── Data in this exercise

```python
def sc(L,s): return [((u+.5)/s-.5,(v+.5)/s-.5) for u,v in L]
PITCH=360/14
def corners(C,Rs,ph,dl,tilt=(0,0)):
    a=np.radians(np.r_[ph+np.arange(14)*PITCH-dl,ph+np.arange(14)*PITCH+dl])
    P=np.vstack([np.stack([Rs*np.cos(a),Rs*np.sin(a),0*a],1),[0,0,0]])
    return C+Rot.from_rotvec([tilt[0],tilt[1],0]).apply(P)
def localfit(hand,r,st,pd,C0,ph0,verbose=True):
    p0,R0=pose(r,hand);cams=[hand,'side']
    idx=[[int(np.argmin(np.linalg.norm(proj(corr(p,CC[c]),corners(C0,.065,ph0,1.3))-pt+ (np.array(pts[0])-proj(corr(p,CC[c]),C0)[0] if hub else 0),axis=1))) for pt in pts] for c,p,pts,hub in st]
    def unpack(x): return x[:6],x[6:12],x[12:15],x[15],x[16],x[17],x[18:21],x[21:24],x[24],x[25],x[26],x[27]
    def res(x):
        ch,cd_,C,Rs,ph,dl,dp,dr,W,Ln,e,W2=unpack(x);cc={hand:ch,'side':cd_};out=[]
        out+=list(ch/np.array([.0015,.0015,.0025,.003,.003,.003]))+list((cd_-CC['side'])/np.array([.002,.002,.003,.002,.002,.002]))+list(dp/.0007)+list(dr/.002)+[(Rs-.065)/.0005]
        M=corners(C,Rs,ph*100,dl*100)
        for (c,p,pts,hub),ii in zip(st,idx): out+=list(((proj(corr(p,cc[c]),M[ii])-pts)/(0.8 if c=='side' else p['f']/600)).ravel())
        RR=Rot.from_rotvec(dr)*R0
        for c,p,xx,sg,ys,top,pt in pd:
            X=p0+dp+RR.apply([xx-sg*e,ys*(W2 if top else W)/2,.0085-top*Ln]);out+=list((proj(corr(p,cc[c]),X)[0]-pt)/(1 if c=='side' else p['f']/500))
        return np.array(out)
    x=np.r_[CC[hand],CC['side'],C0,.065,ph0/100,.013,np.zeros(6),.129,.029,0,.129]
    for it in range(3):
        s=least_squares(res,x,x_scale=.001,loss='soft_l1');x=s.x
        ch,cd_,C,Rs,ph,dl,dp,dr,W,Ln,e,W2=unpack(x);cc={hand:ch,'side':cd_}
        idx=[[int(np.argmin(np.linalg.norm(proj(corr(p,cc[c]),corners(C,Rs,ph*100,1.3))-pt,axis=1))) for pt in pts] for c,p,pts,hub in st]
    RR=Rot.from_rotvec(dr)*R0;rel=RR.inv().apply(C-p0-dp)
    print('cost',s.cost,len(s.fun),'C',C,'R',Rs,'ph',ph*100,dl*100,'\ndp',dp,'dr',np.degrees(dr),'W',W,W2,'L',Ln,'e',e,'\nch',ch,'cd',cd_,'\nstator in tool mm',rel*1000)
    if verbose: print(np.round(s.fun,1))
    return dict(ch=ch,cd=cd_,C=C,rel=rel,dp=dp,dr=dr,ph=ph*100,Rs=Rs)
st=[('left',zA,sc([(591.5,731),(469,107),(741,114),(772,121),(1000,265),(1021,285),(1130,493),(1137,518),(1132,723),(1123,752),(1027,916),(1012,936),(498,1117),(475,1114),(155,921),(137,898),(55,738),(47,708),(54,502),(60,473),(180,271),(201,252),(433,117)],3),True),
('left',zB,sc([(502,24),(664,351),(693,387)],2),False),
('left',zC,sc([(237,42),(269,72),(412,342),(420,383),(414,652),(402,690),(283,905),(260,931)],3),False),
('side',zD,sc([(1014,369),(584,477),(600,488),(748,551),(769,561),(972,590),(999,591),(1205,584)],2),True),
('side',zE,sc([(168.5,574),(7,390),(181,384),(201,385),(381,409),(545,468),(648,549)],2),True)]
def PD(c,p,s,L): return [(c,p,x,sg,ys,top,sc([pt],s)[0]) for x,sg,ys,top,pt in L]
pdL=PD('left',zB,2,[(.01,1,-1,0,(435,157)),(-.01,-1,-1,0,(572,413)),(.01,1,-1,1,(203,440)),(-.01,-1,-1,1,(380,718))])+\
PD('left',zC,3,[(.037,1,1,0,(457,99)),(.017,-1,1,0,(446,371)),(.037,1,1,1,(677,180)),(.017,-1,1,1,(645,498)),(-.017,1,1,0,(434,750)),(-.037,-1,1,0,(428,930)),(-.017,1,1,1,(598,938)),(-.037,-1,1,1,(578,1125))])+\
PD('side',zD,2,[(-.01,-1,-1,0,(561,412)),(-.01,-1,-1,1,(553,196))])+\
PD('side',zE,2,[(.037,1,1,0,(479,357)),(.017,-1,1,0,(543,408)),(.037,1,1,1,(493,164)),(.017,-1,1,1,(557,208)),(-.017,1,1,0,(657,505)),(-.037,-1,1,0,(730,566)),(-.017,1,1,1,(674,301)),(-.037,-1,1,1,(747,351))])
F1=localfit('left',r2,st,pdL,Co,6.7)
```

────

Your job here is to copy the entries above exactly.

```python
def sc(L,s): return [((u+.5)/s-.5,(v+.5)/s-.5) for u,v in L]
PITCH=360/14
def corners(C,Rs,ph,dl,tilt=(0,0)):
    a=np.radians(np.r_[ph+np.arange(14)*PITCH-dl,ph+np.arange(14)*PITCH+dl])
    P=np.vstack([np.stack([Rs*np.cos(a),Rs*np.sin(a),0*a],1),[0,0,0]])
    return C+Rot.from_rotvec([tilt[0],tilt[1],0]).apply(P)
def localfit(hand,r,st,pd,C0,ph0,verbose=True):
    p0,R0=pose(r,hand);cams=[hand,'side']
    idx=[[int(np.argmin(np.linalg.norm(proj(corr(p,CC[c]),corners(C0,.065,ph0,1.3))-pt+ (np.array(pts[0])-proj(corr(p,CC[c]),C0)[0] if hub else 0),axis=1))) for pt in pts] for c,p,pts,hub in st]
    def unpack(x): return x[:6],x[6:12],x[12:15],x[15],x[16],x[17],x[18:21],x[21:24],x[24],x[25],x[26],x[27]
    def res(x):
        ch,cd_,C,Rs,ph,dl,dp,dr,W,Ln,e,W2=unpack(x);cc={hand:ch,'side':cd_};out=[]
        out+=list(ch/np.array([.0015,.0015,.0025,.003,.003,.003]))+list((cd_-CC['side'])/np.array([.002,.002,.003,.002,.002,.002]))+list(dp/.0007)+list(dr/.002)+[(Rs-.065)/.0005]
        M=corners(C,Rs,ph*100,dl*100)
        for (c,p,pts,hub),ii in zip(st,idx): out+=list(((proj(corr(p,cc[c]),M[ii])-pts)/(0.8 if c=='side' else p['f']/600)).ravel())
        RR=Rot.from_rotvec(dr)*R0
        for c,p,xx,sg,ys,top,pt in pd:
            X=p0+dp+RR.apply([xx-sg*e,ys*(W2 if top else W)/2,.0085-top*Ln]);out+=list((proj(corr(p,cc[c]),X)[0]-pt)/(1 if c=='side' else p['f']/500))
        return np.array(out)
    x=np.r_[CC[hand],CC['side'],C0,.065,ph0/100,.013,np.zeros(6),.129,.029,0,.129]
    for it in range(3):
        s=least_squares(res,x,x_scale=.001,loss='soft_l1');x=s.x
        ch,cd_,C,Rs,ph,dl,dp,dr,W,Ln,e,W2=unpack(x);cc={hand:ch,'side':cd_}
        idx=[[int(np.argmin(np.linalg.norm(proj(corr(p,cc[c]),corners(C,Rs,ph*100,1.3))-pt,axis=1))) for pt in pts] for c,p,pts,hub in st]
    RR=Rot.from_rotvec(dr)*R0;rel=RR.inv().apply(C-p0-dp)
    print('cost',s.cost,len(s.fun),'C',C,'R',Rs,'ph',ph*100,dl*100,'\ndp',dp,'dr',np.degrees(dr),'W',W,W2,'L',Ln,'e',e,'\nch',ch,'cd',cd_,'\nstator in tool mm',rel*1000)
    if verbose: print(np.round(s.fun,1))
    return dict(ch=ch,cd=cd_,C=C,rel=rel,dp=dp,dr=dr,ph=ph*100,Rs=Rs)
st=[('left',zA,sc([(591.5,731),(469,107),(741,114),(772,121),(1000,265),(1021,285),(1130,493),(1137,518),(1132,723),(1123,752),(1027,916),(1012,936),(498,1117),(475,1114),(155,921),(137,898),(55,738),(47,708),(54,502),(60,473),(180,271),(201,252),(433,117)],3),True),
('left',zB,sc([(502,24),(664,351),(693,387)],2),False),
('left',zC,sc([(237,42),(269,72),(412,342),(420,383),(414,652),(402,690),(283,905),(260,931)],3),False),
('side',zD,sc([(1014,369),(584,477),(600,488),(748,551),(769,561),(972,590),(999,591),(1205,584)],2),True),
('side',zE,sc([(168.5,574),(7,390),(181,384),(201,385),(381,409),(545,468),(648,549)],2),True)]
def PD(c,p,s,L): return [(c,p,x,sg,ys,top,sc([pt],s)[0]) for x,sg,ys,top,pt in L]
pdL=PD('left',zB,2,[(.01,1,-1,0,(435,157)),(-.01,-1,-1,0,(572,413)),(.01,1,-1,1,(203,440)),(-.01,-1,-1,1,(380,718))])+\
PD('left',zC,3,[(.037,1,1,0,(457,99)),(.017,-1,1,0,(446,371)),(.037,1,1,1,(677,180)),(.017,-1,1,1,(645,498)),(-.017,1,1,0,(434,750)),(-.037,-1,1,0,(428,930)),(-.017,1,1,1,(598,938)),(-.037,-1,1,1,(578,1125))])+\
PD('side',zD,2,[(-.01,-1,-1,0,(561,412)),(-.01,-1,-1,1,(553,196))])+\
PD('side',zE,2,[(.037,1,1,0,(479,357)),(.017,-1,1,0,(543,408)),(.037,1,1,1,(493,164)),(.017,-1,1,1,(557,208)),(-.017,1,1,0,(657,505)),(-.037,-1,1,0,(730,566)),(-.017,1,1,1,(674,301)),(-.037,-1,1,1,(747,351))])
F1=localfit('left',r2,st,pdL,Co,6.7)
```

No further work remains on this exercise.